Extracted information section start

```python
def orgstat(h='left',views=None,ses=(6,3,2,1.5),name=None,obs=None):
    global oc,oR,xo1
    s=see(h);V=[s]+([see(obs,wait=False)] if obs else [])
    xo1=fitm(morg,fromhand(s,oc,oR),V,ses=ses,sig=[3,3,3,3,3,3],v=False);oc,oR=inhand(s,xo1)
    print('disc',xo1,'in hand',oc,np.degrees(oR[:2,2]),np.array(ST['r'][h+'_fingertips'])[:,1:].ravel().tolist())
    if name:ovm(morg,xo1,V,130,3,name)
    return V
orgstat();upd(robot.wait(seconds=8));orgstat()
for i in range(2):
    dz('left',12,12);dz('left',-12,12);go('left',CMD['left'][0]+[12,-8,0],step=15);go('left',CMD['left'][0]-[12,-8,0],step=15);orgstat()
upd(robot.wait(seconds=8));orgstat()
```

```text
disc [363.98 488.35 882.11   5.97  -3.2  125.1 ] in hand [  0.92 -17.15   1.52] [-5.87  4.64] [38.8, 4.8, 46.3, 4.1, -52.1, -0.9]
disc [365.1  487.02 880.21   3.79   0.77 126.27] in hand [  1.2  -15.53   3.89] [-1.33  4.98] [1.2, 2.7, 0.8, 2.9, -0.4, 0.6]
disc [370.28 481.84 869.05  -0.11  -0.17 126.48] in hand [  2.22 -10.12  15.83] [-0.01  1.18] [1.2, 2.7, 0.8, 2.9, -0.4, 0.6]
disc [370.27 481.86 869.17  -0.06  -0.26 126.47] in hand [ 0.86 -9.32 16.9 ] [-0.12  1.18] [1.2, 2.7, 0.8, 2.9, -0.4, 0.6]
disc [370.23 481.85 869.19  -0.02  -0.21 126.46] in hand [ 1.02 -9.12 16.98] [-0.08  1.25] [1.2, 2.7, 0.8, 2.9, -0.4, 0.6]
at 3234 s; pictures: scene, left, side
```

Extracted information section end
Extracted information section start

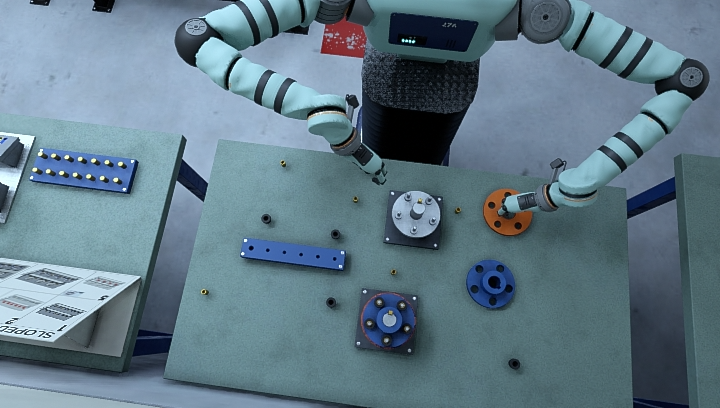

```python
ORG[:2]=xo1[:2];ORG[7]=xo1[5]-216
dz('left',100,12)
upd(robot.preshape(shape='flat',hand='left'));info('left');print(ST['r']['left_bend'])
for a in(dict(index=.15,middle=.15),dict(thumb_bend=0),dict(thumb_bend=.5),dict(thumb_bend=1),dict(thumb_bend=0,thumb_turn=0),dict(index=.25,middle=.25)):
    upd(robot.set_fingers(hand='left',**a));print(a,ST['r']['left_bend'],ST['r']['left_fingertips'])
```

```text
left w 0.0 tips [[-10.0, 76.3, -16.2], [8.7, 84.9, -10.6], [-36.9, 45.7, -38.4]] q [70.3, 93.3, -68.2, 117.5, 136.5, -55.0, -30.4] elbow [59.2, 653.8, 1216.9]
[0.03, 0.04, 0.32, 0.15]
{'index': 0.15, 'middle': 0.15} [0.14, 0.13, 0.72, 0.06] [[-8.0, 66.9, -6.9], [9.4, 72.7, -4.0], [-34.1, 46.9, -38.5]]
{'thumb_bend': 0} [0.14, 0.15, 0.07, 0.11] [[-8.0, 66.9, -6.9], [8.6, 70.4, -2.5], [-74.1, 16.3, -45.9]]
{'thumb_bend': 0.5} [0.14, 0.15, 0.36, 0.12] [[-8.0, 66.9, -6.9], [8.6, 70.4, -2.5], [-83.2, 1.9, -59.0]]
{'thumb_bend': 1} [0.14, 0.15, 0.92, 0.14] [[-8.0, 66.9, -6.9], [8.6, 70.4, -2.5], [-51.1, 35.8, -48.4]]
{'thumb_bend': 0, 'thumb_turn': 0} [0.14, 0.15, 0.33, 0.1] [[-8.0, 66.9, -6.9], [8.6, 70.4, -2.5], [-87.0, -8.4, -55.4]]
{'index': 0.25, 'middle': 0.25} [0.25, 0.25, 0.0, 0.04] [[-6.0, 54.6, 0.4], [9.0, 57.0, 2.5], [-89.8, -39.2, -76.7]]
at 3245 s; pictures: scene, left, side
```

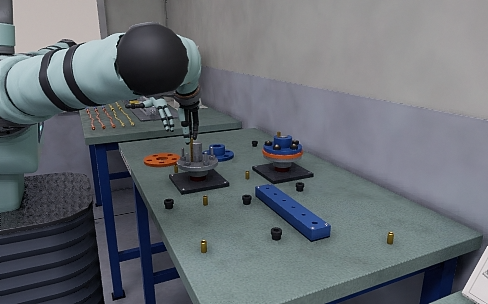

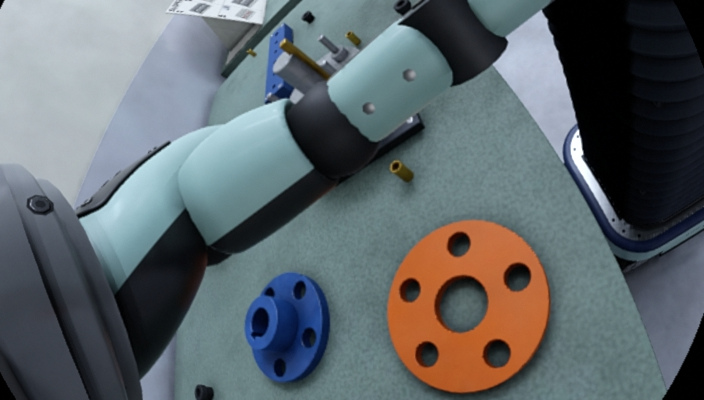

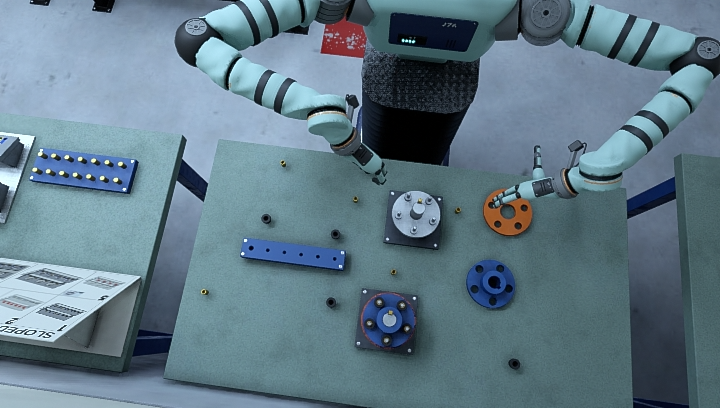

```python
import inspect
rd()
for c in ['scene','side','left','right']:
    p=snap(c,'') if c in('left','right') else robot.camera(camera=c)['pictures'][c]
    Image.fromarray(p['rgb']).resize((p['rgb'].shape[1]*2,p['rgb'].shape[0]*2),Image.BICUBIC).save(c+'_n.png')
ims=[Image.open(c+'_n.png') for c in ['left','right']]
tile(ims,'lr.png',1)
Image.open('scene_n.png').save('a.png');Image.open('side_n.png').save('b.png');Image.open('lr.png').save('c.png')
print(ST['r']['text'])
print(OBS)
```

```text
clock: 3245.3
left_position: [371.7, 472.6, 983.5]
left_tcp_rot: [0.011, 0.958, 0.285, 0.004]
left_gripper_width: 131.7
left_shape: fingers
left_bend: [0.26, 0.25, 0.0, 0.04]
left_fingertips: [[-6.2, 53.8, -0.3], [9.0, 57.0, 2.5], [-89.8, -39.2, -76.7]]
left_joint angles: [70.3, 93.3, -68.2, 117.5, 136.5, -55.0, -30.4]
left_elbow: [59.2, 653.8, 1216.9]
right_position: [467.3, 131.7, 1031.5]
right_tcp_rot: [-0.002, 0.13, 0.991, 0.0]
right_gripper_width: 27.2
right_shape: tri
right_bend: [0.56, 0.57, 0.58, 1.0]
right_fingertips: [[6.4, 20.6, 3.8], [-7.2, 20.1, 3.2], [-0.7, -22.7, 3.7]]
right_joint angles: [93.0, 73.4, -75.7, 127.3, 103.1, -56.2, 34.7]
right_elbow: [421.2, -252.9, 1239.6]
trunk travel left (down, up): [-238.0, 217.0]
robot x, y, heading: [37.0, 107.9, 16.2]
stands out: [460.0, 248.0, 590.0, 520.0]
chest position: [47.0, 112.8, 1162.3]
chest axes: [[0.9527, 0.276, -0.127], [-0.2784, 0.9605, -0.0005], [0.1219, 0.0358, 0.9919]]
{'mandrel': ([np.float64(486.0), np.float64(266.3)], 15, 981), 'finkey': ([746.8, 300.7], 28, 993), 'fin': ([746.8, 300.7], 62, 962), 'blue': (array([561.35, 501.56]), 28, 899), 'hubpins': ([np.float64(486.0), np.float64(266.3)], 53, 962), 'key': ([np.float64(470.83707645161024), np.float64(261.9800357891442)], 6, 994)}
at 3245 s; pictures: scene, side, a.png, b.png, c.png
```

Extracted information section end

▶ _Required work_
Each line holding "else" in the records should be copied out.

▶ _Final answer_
    s=see(h);V=[s]+([see(obs,wait=False)] if obs else [])
    p=snap(c,'') if c in('left','right') else robot.camera(camera=c)['pictures'][c]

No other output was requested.